Il garda les yeux sur sa tasse un moment.
— Emmy portait le bracelet un soir, il y a quelques semaines. Un repas de famille. Elle n’aurait pas dû, selon tout le monde. Selon moi le premier.
Il s’arrêta.
— Elle avait vu le dessin dans le carnet de mon grand-père. Elle savait d’où il venait. Mais pour elle c’était un beau bracelet qu’on lui avait donné et qu’elle n’avait jamais vraiment le droit de porter. Ce soir-là, elle en a eu assez. Elle l’a mis.
Un silence.
— Prudence l’a vu ce soir-là, elle a reconnu l’objet de valeur archéologique. Après ça tout est allé très vite.
Il releva les yeux sur moi, puis les baissa.
— J’aurais pas dû le lui donner. C’est moi qui le lui ai offert. Après ça Prudence n’a plus lâché Emmy. Elle en a fait sa vie ces dernières semaines.
Il s’arrêta.
— Emmy me disait que ça allait. Que ce n’était pas grave. Je l’ai crue. Il reprit sa tasse. Elle était vide.
Je ne dis rien. Il n’y avait rien à dire. Je laissai passer quelques secondes.
— Le A des lettres. Dans l’appartement d’Emmy.
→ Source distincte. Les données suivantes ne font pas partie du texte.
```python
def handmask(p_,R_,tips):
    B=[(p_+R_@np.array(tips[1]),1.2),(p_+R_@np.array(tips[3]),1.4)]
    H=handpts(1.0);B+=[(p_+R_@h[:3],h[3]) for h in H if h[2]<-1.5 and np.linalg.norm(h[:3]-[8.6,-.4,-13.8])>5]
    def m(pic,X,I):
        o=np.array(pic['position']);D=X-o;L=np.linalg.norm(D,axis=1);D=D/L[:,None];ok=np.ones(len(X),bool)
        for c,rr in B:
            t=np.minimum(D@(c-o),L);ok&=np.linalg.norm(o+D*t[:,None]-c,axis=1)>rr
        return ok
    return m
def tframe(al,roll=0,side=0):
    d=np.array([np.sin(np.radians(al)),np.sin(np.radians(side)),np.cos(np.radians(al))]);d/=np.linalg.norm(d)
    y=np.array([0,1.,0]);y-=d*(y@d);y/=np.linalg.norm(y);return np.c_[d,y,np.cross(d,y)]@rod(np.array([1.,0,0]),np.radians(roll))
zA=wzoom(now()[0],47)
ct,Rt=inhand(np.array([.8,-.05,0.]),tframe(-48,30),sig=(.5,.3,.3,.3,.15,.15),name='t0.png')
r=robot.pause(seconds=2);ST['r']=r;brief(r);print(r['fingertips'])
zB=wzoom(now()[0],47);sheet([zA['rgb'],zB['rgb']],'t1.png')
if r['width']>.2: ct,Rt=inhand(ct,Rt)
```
Ce n’était pas Alistair.
Son regard revint sur moi. Quelque chose changea dans ses yeux, pas de la surprise exactement, plutôt le soulagement douloureux d’un homme qui attendait cette phrase sans savoir si elle viendrait jamais.
— Non, dit-il. C’était Alan.
Il posa les deux mains à plat sur la table. Geste d’un homme qui décide de poser quelque chose de lourd.
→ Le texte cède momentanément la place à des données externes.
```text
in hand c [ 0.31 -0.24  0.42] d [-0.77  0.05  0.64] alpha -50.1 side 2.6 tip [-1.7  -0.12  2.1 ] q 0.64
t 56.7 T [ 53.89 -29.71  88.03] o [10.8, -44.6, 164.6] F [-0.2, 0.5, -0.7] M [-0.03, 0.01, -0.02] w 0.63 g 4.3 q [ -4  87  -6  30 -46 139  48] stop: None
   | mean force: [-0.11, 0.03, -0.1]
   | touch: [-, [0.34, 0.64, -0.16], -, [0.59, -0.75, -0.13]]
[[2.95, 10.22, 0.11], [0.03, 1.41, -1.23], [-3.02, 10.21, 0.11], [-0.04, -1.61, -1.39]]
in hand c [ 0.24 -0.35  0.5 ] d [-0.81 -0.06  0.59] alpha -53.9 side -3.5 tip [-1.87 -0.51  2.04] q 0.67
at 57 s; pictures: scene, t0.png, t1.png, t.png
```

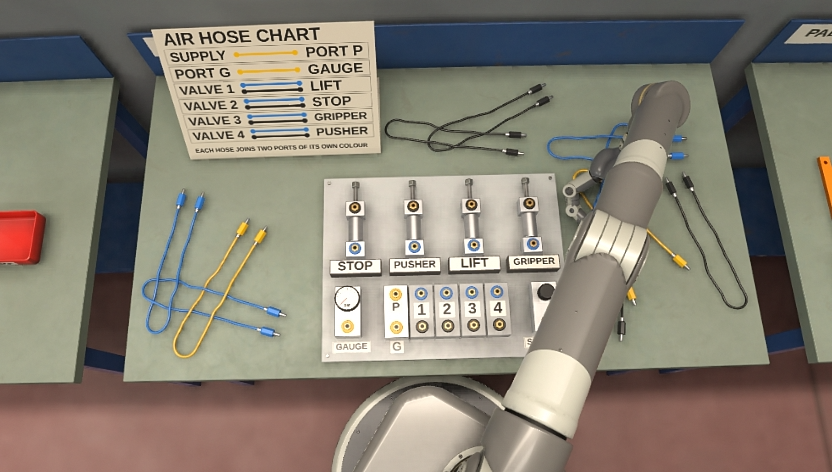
— Alan Marsh. Il est mort il y a onze ans. Ils n’étaient mariés que depuis quelques mois, lui et Emmy. Je l’ai connu. Pas bien, mais je l’ai connu. On se croisait parfois, autour des falaises, des travaux de mon grand-père. On ne savait pas.
Je le regardai. Quelque chose dans la mâchoire. Dans la ligne du visage.
Une photo dans l’appartement d’Emmy, un homme plus jeune avec la même ossature, le même pli autour de la bouche.
— Que vous étiez de la même famille.
— C’est à sa mort que j’ai trouvé les papiers. Une lettre d’Alistair à la mère d’Alan.
Il prit un moment.
— Mon père a eu un autre fils, quelques années après ma naissance. Il ne l’a jamais reconnu.
Ses yeux restèrent sur la table.
— Alistair s’en est occupé.
Il passa lentement le pouce sur le bord de sa tasse.
— Alan savait. Il n’a jamais rien dit.
Je le regardai.
— Et vous.
Il releva à peine les yeux.
— J’ai compris trop tard. On se ressemblait.
— Vous ne lui avez jamais dit. À Emmy.
Ce n’était pas une question. Il le sut.
— Comment lui dire.
Il n’attendit pas de réponse.
Je finis mon café. Lui aussi. Dehors, un groupe de touristes s’engageait vers l’entrée du château, parapluies ouverts, appareil photo au cou, indifférents aux murs de silex et à ce qu’ils avaient retenu depuis des siècles.
— La page arrachée du carnet, dis-je en me levant.
Il leva les yeux.
— Je sais.
— Vous savez qui l’a prise ?
Il hésita une seconde de trop.
— Non.
Je remis mon manteau. Il resta assis, les mains toujours à plat sur la table, les yeux sur sa tasse vide.
— Merci pour le café, monsieur Reed.
Je sortis sans me retourner. Derrière moi, j’entendis sa chaise racler légèrement le sol. Il ne se leva pas tout de suite. Un homme qui n’a nulle part où aller et qui reste assis encore un moment parce que c’est tout ce qu’il peut faire.
Je sortis dans la rue. Prudence Englehart venait en sens inverse, à trois mètres. Elle me vit. Quelque chose traversa son visage, trop bref pour être nommé. Elle continua sans ralentir.
La pluie avait forcé. Je rentrai à pied, le col relevé.